Directions for future research

Research is needed to further investigate the role of trust in patient-oncologist relationships, and the impact of effective communication on patient emotional response. Literature suggests that trust, a dynamic and evolving process, is central to the patient-provider relationship [28]. Healthcare communication studies have highlighted the positive relationship between communication and trust [29]. In future research, it is important to explore the impact of the various patient experiences with trastuzumab biosimilars on the patient-oncologist relationship, perception of shared decision-making, being part of a team (characterized by common goals and mutual dependencies), and agency.

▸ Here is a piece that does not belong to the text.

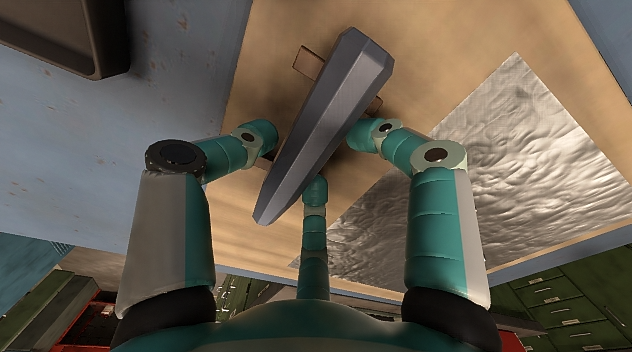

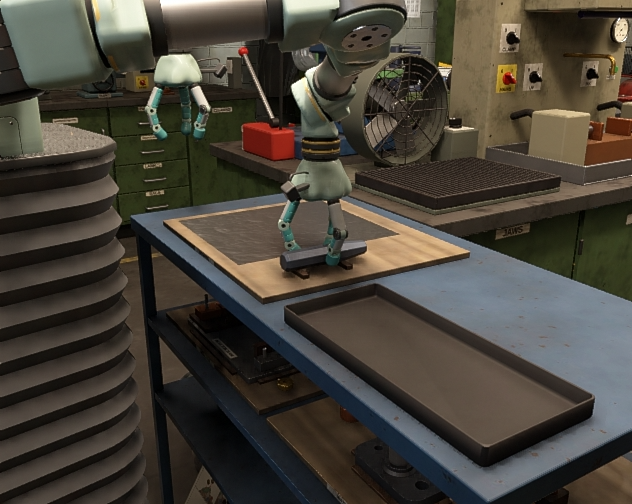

Critically, there is an urgent need to mitigate avoidable emotional distress to patients—especially populations that are already vulnerable on multiple levels. By characterizing the negative emotional consequences such as feelings of vulnerability and powerlessness of not being informed and engaged, we can begin to work toward tailored communication interventions. Not only is mental health at stake, but literature highlights its relationship with health behaviors including adherence to treatment [30].

Finally, to develop tailored interventions, it is necessary to characterize the experience of not just clinicians (as traditional) but patients and their families and caregivers through research methods such as surveys and interviews focused on eliciting lived experiences and unpacking decision points and knowledge gaps [31]. Findings should be used to inform the development and evaluation of interventions, resulting in practices that are tailored to the needs of patients and clinicians [32].

Conclusion

We highlighted a discrepancy between patient-reported experiences and oncologist perceptions of the patient experience, suggesting that lack of adequate information is a challenge not only to the uptake of trastuzumab biosimilars, but to the patient-oncologist relationship. These findings not only have the potential to inform more effective communication regarding trastuzumab biosimilars but extend to communication regarding treatment options in general.

In conclusion, through tailored education and communication interventions, patients who currently have access to treatments will benefit by gaining awareness and understanding of trastuzumab biosimilars potentially contributing to maintenance of trust, engagement in shared decision-making and less likelihood to decline treatment with biosimilars, as well as improved healthcare communication [33].